Over the past few days, Ankara has been on the verge of a nervous breakdown, watching Kurdish fighters moving toward the northern Iraqi oil fields. Threats that the Second Turkish Army, stationed in the border zone, would intervene did not deter the Kurdish fighters, the peshmerga, from entering Kirkuk and pushing on to Mosul. The Turks are faced with a painful dilemma. If they conform to Washington’s instructions and do not send in troops, they are afraid of creating faits accomplis. They are concerned that this is all taking place under their own noses, if not with their blessing. If the Turks invade these areas, conflict with the Kurds will be inevitable and will blow the US’s broader plans sky high, leading to a major crisis in US-Turkish relations. Colin Powell has promised his Turkish counterpart the peshmerga will withdraw from Kirkuk and will not enter Mosul. Yet thousands of Kurds are pouring into Kirkuk to settle in homes they were driven out of years ago by the regime intent on «Arabizing» these towns.

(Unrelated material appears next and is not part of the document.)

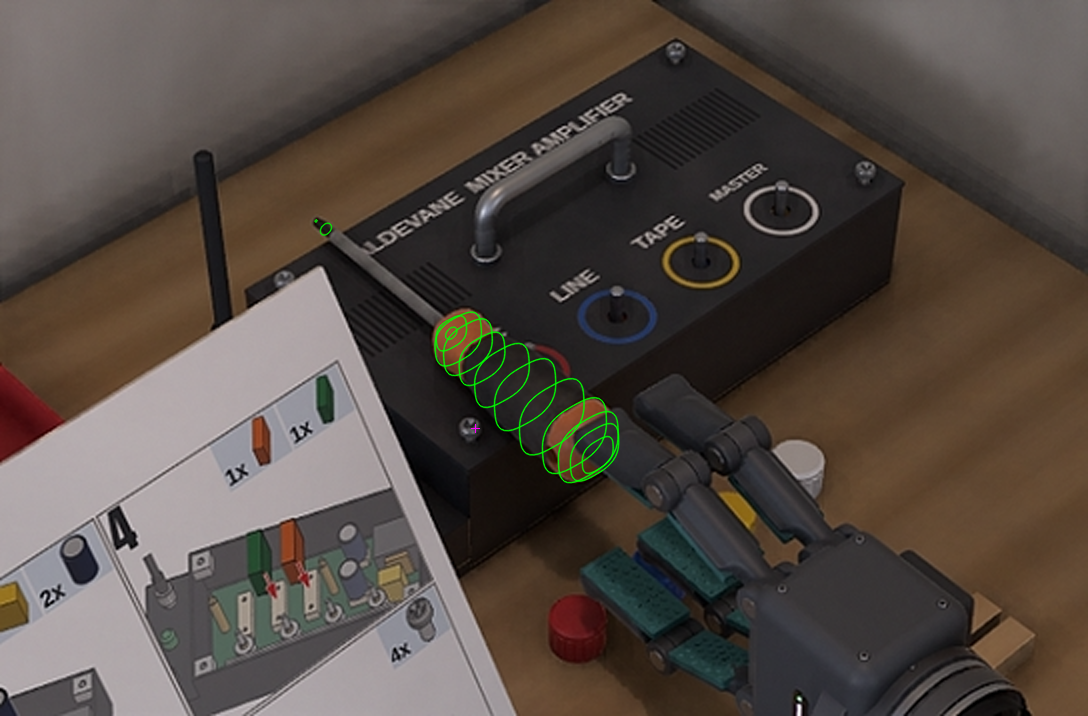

The White House representative simply said Kirkuk would be under the control of US forces. So the Americans are at least tolerating the return of the Kurdish population, making Ankara’s statement that it will not allow a change in the composition of those cities’ populations meaningless. Nothing is settled, but the most likely scenario is that the Kurds will benefit, their quasi-state in northern Iraq made stronger and larger. The Americans will support them because they realize that the Kurds see them as liberators. Kurdistan will not only be a more friendly environment but a lever for exerting pressure on surrounding countries. Washington is trying to reassure the Turkish leadership. But everything points to the fact that the Turks will have to swallow a bitter pill. The only other choice is outright adventurism.